What you learn from this budget is that, when they say they are
balancing the budget, they mean we are cutting domestic programs. We
are cutting anything that helps hard-working families in this country.
It also fails to cut one single dime from the military, not one
single dime. They actually want to give the military more than they
asked for. Now, despite raising taxes, you would think they could at
least cut a dime from the Defense Department.
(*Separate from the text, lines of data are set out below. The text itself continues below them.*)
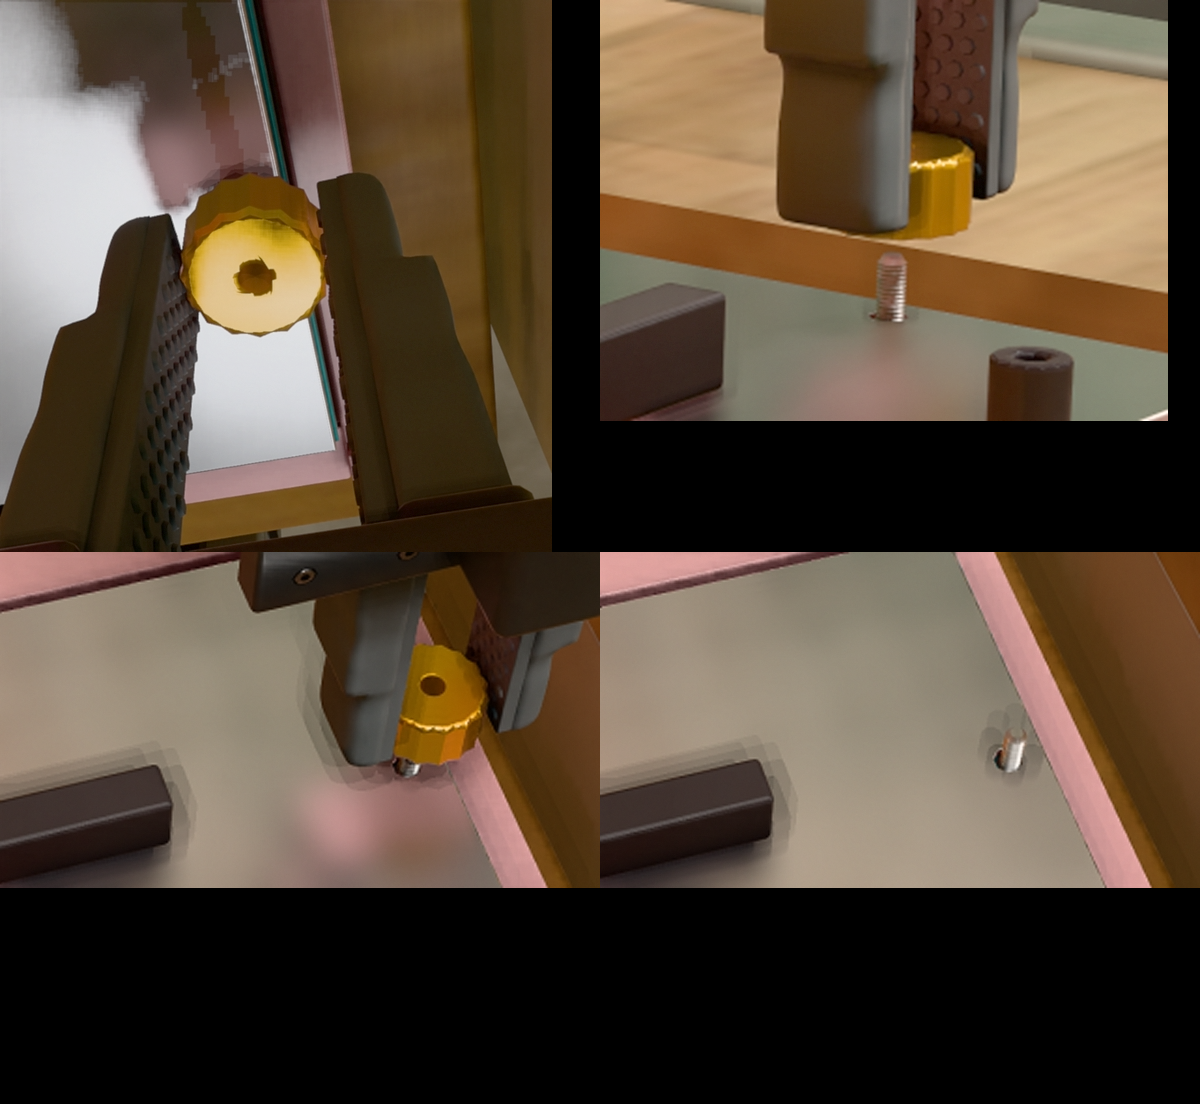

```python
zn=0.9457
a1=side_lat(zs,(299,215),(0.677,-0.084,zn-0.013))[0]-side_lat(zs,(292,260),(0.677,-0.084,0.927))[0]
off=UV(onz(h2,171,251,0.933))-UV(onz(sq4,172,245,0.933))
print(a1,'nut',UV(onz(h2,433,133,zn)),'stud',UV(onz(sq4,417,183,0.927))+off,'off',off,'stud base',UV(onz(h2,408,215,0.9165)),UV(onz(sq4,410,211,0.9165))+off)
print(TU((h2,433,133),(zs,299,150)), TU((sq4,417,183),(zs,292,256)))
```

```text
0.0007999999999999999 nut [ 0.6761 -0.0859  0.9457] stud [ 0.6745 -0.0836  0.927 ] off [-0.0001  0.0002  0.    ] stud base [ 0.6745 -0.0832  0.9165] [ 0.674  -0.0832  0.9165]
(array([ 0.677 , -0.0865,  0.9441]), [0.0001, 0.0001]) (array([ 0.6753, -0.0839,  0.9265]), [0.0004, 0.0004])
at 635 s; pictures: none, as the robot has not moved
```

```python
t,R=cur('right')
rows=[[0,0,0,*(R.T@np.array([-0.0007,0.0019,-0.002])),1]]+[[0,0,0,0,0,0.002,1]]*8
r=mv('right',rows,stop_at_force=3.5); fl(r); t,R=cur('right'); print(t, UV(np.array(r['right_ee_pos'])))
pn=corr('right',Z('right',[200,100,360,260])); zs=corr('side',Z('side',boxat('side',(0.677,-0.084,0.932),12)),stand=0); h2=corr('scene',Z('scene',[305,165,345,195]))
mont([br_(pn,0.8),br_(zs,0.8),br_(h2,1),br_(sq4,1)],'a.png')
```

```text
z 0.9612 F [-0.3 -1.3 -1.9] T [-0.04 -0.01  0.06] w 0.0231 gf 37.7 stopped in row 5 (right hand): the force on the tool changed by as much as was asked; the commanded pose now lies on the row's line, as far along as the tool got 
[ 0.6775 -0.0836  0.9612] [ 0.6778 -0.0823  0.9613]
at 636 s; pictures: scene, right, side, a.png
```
By now, people's eyes are kind of glazed over at home in thinking
about this, but let me talk to one group of people, to anybody who has
a student with student debt. It is the largest debt load we have in
this country. We have made our kids indentured servants of banks and of
the Federal Government.
This budget contains $127 billion over the next 10 years that we will
have extracted from students in interest on their loans to give cuts in
taxes to the wealthy, to lower the rates, to make it better for the
rich.
If you know anything about student loans, those loans can't be
renegotiated. You can renegotiate on your house, or you can renegotiate
on anything else, but not on a student loan. When a student and his
mother and father or her mother and father sign up for a loan and put
their home in the deal and put their futures and their 401(k)'s and
everything behind that kid's education, they are stuck with that loan
rate.
You have got people in this country who are paying 6, 8, 9 percent--
as high as 13--on loans, and they can't renegotiate them. Is that fair?
Is that the future you want, to stick the kids in this country with
those kinds of loans?
In my view, this budget has no humanity and no view of the future for
our kids.
I urge Members to vote ``no.''
Mr. TOM PRICE of Georgia. Mr. Chairman, I am pleased to yield 3
minutes to the gentleman from Michigan (Mr. Moolenaar), a freshman
Member and a member of the Budget Committee.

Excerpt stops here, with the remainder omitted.